A hundred years ago astronomers assumed that any body larger than an asteroid would be constrained by gravity to a spherical shape. But as telescopes got better, reality intruded.

Planetary nebulae in particular, now thought to be the final explosive stage of large stars, fail to live up to spherical expectations. Over 60 years ago, Dr Charles Bruce, of the Electrical Research Association in England, began to note the similarities between planetary nebulae and electrical discharge phenomena. In this Hubble Telescope image of the planetary nebula known as the Bug Nebula, you can see many examples of these electrical characteristics. The overall shape is an hourglass, not a sphere. The central star is hidden by a dark dust torus. The light of the star is rich in ultraviolet, one of the signatures of electric discharge. And the shapes within the nebula mimic the twisted filaments, spirals and pillars typical of electrical discharge in plasmas.

Plasmas in the lab form cellular structures separated by thin layers of opposite charge called double layers. Does the same thing happen in nebulas? That's a tough question to answer, because the only known way detect a double layer is to send a probe through it, and nebulas are far beyond the reach of our spacecraft. But everywhere we've sent probes in our solar system, we've found cellular structures separated by double layers, just as we found in the plasma lab. We call these structures magnetospheres, magnetotails, bow shocks, comet heads and tails.

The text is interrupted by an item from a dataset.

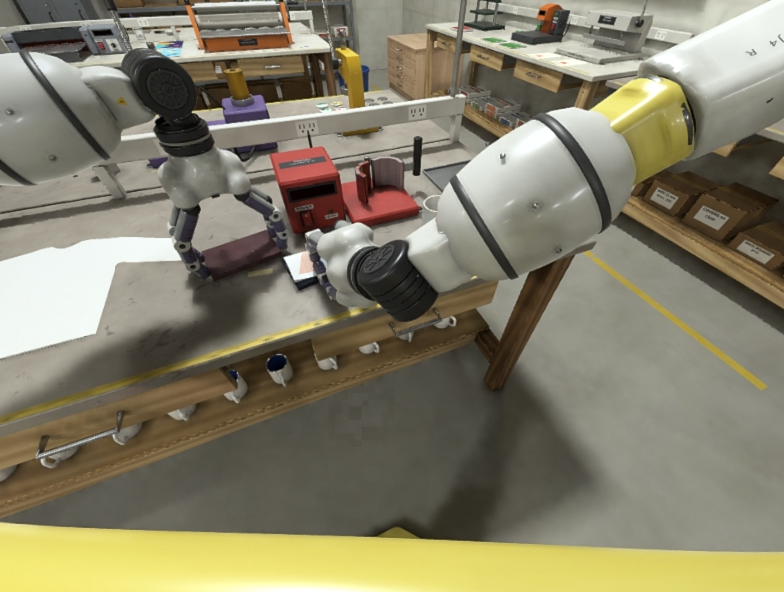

Hannes Alfvén says, "... it is unpleasant to base far-reaching conclusions on the existence of a structure which we cannot detect directly. But the alternative is to draw far-reaching conclusions from the assumption that in distant regions, the plasmas have properties which are drastically different from what they are in our own neighborhood. This is obviously far more unpleasant ... " Although the answers are not yet known, Electric Universe researchers begin by assuming that the behavior of plasma will be the same whether you encounter it in the plasma lab or in a far-away stellar formation like the Bug Nebula. And that assumption offers a whole new viewpoint for the universe we live in.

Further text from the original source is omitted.